Споры велись не только в мастерской, но и дома, за столом, в кругу домашних, за завтраком, за обедом и ужином, а потом продолжались наверху в двух смежных спальнях через перегородку. Наконец эта дискуссия утомила не только самих спорщиков, но и их домашних. Даже терпеливая, привыкшая к шумной школьной аудитории учительница, их сестра Катерина, не выдержала.
— Если вы не прекратите спорить, то я уйду из дома! — закричала она однажды, вскочив из-за стола.
Наконец после двухмесячных горячих споров и изучения первоначальный туман, окутывавший проблему пропеллера, начал проясняться, и братья пришли к соглашению относительного того, каким должен быть пропеллер их первого аэроплана.

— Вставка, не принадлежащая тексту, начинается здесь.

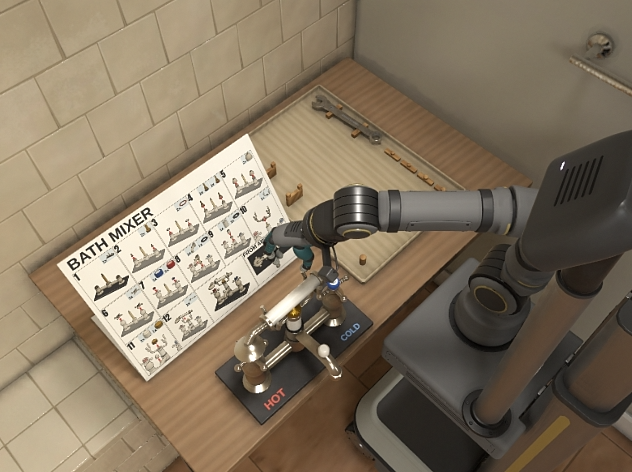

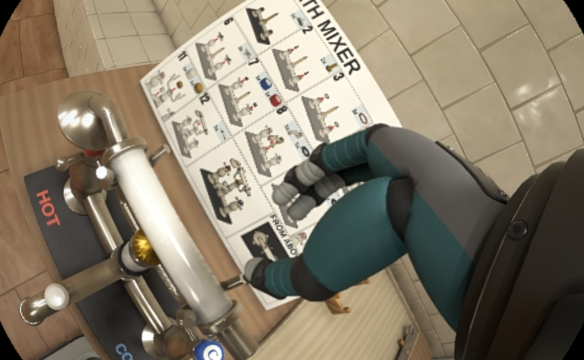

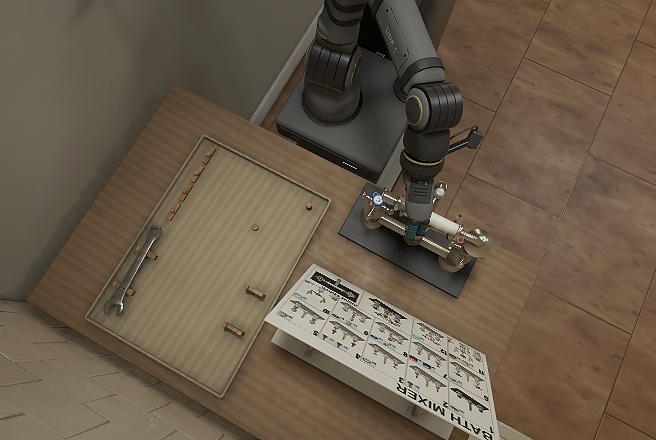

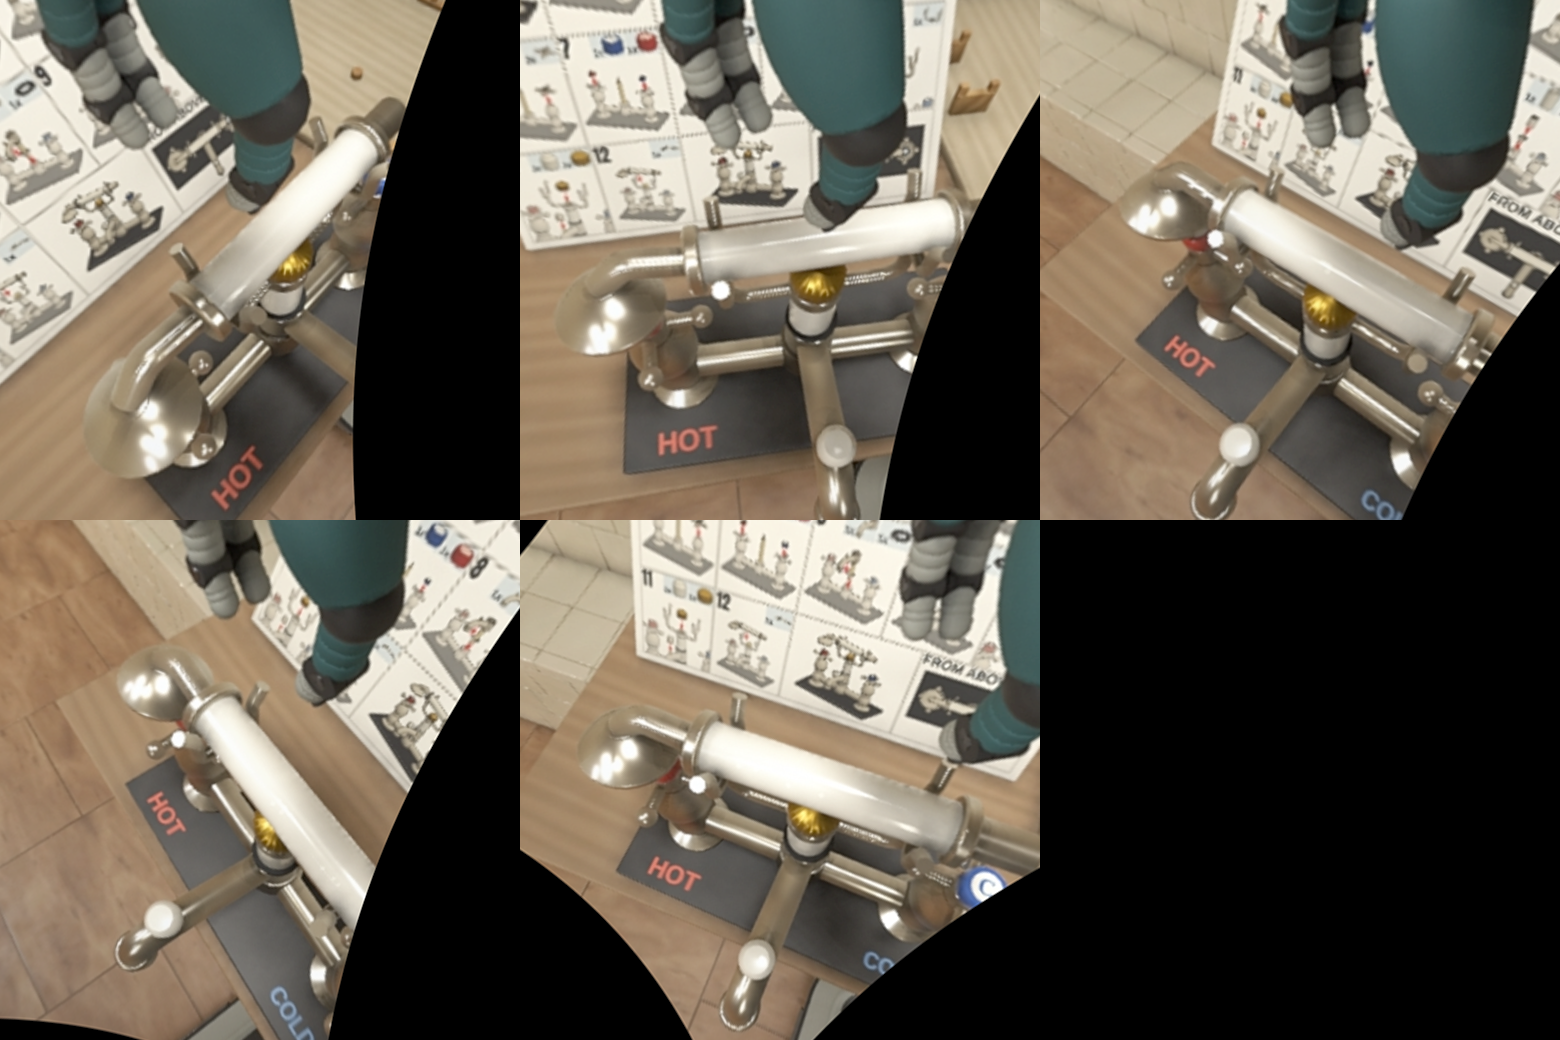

«Только после того, как прошло несколько месяцев и каждая фраза проблемы была всесторонне разобрана, начали распутываться различые воздействия, — пишут бр. Райт. — Когда же было достигнуто ясное понимание, то уже было не трудно сконструировать подходящие пропеллеры, с правильным диаметром, шагом и профилем лопасти, применительно к нашему аэроплану. Высокая эффективность в винтовом пропеллере не зависит от какой-нибудь особенной специальной формы и не существует такой вещи, как «лучший» винт. Пропеллер, показывающий высокую динамическую эффективность при применении на одной машине, может оказаться почти бесполезным на другой. Пропеллер в каждом случае должен конструироваться по машине, на которой он применяется. Наши первые пропеллеры, построенные целиком согласно вычислениям, давали 66 % полезного действия от израсходованной энергии. Это было на 1/3 больше, чем получали Максим и Лэнгли».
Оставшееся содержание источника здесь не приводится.